Bad_boi 06-05-2013 10:36 PM

A space for positive trans posts
 
The rules of this thread are simple. Post something positive relating to being trans. It could be anything, something that made you smile, a positive change, hope for the future. Anything that is uplifting.


*HUGS* For all!

s0litude 06-05-2013 11:08 PM

Curse to Blessing
 
When I finally acknowledged I was a transman, I thought I was cursed. My first injection, I'd like to tell y'all that I was stoic, strong, all excited and happy and rarin' to go. Nu uh. I was married even-- but I cried, thought no one could love me "this way". I can handle injections well, but the emotional side of it caused me to almost rip the arms off a stuffed animal I was hugging just to have something in my hands and arms.

Over time though, the shame and fear turned to pride.

I've had experiences and perspectives that others just do not "get" because of being a trans. I can easily see both sides of the coin when others are struggling to make sense of things. It truly is a blessing, not a curse. And I remember that when people try to belittle me for being this way. Sling your arrows elsewhere. I KNOW who and what I am. I'm damn proud of the man I became and continue to become each day. One day, I'll find a woman who loves me "scars and all". After all, scars are tattoos for the bold.

~Nicholas

Linus 06-06-2013 08:33 AM

Being accepted as who I am without question. I consider myself lucky in that I have a supportive work and personal life. For me, it's the fact that so many of my closest friends are male friends who treat me as one of the guys without making it awkward or anything weird.
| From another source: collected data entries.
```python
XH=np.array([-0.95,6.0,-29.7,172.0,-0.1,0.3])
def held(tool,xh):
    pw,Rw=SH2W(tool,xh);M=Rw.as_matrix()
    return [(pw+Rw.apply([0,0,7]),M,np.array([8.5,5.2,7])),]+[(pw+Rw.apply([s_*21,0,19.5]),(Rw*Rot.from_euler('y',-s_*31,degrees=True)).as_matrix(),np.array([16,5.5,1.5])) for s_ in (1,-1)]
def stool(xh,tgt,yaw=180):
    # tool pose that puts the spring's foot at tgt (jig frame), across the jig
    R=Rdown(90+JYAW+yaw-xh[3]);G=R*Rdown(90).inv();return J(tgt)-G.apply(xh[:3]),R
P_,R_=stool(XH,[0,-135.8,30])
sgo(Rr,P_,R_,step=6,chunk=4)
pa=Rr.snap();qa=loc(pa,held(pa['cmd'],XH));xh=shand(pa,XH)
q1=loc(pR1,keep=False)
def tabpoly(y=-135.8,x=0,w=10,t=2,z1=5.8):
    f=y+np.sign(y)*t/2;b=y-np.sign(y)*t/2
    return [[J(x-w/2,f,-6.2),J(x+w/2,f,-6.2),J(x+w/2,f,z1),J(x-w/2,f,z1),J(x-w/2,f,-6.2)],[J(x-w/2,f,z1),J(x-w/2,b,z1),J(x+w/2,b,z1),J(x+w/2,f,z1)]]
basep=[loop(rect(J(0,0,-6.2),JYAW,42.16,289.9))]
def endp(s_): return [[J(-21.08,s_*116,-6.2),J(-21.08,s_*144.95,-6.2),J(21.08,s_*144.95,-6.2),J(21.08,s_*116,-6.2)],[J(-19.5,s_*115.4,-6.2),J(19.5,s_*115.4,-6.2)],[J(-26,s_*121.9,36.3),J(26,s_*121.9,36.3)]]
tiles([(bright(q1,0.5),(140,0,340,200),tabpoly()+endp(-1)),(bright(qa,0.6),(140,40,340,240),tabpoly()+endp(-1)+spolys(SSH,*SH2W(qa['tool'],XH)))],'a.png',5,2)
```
Bad_boi 06-10-2013 01:28 AM

About a year ago a friend of mine had a medical emergency at his house. I had to call 911. He did not give me his address so I had to go thru a lot of red tape to get his info. I was on the phone for 3 hours with the sheriff and a bunch of different operators. I gave my name as it is legally, which is a male name. The operators/police never asked for my gender. In the morning a person from the hospital called me and when they heard my morning voice (I wasn't on T at that time) they told me they were looking for a male. I simply told them that I was a transgender male. They were cool about it. What really amazed me is that the sheriff assumed I was male and didn't think twice about it. I am really glad that my friend was ok.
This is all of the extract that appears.